A major UConn School of Medicine study published in the American Heart Association’s flagship journal Circulation shows that more aggressively controlling daily blood pressure in older adults can improve brain health.
It’s been estimated that approximately two-thirds of people over the age of 75 may have damaged small blood vessels in the brain which are visible as bright white lesions on brain imaging. Prior research evidence has linked increased amounts of these white matter lesions in the brain with cognitive decline, limited mobility such as a slower walking speed, increased incidence of falls and even increased stroke risk.
The clinical trial, led by Drs. William B. White of the Calhoun Cardiology Center and Leslie Wolfson of the Department of Neurology, followed 199 hypertension patients 75 years of age and older for 3 years.
Throughout that time, researchers tracked the potential benefits of using an intensive anti-hypertensive medication treatment regimen to garner a 24-hour systolic blood pressure target of less than 130 mmHg compared to standard control (approximately 145 mmHg).
As part of the INFINITY (Intensive Versus Standard Ambulatory Blood Pressure Lowering to Prevent Functional Decline In the Elderly) study, researchers assessed the older adults’ mobility, cognitive function, their brain’s white matter progression with magnetic resonance imaging (MRI), and tracked the occurrence of any adverse events.
While the researchers did not identify any significant differences in cognitive outcomes or walking speed between the two study groups, they did observe a significant reduction in the accumulation of brain white matter disease in those receiving the intensive treatment for blood pressure control.
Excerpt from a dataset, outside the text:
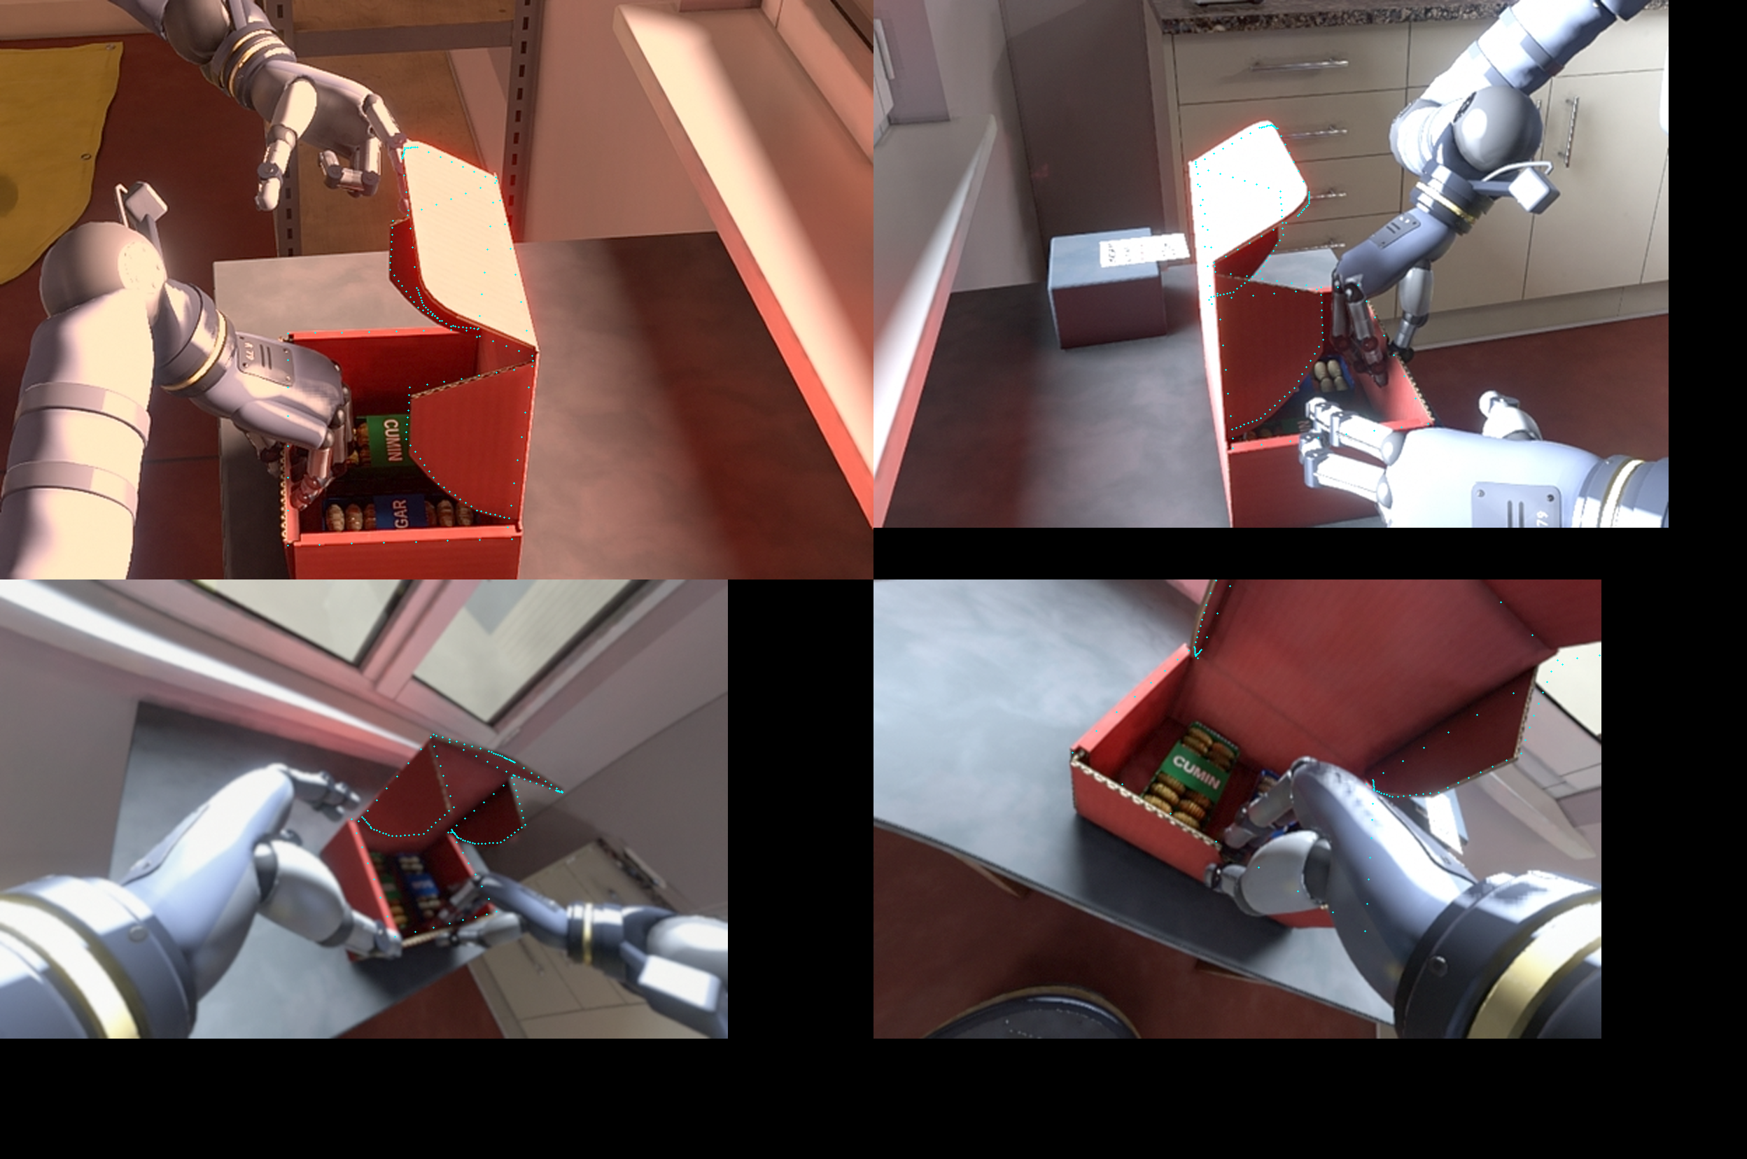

“The results of INFINITY demonstrate that a lower ambulatory blood pressure goal for older adults is likely to conserve future brain function and health,” said Wolfson, professor of neurology and former chair of the Department of Neurology at UConn Health.
In fact, after three years, the accrual of white matter lesions in the brain were reduced by up to 40% in the those patients receiving the intensive blood pressure therapy compared to those who were on standard therapy.
Further, study participants on the intensive therapy had a lower rate of cardiovascular events including heart attack, stroke and hospitalization from heart failure than those on standard therapy.
“The INFINITY trial’s results show that maintaining a systolic blood pressure of less than 130 mmHg is safe, and a reasonable and potentially more beneficial treatment goal for older adults with hypertension,” said White, professor of medicine and chief of the Division of Hypertension and Clinical Pharmacology at UConn Health. “Intensive treatment of hypertension reduces the progression of small blood vessel disease in the brain and significantly lowers patients’ risk of nonfatal cardiovascular events.”
In addition to White and Wolfson, authors included Dorothy Wakefield, Richard Kaplan, and Douglas Fellows, UConn School of Medicine; Nicola Moscufo and Charles Guttmann, Brigham and Women’s Hospital; Richard Bohannon, Campbell University.
The INFINITY study was supported by a grant from the National Institute of Aging of the NIH (R01-AG022092) and conducted in UConn Health’s Lowell G. Weicker Clinical Research Center at UConn Health in Farmington, Conn.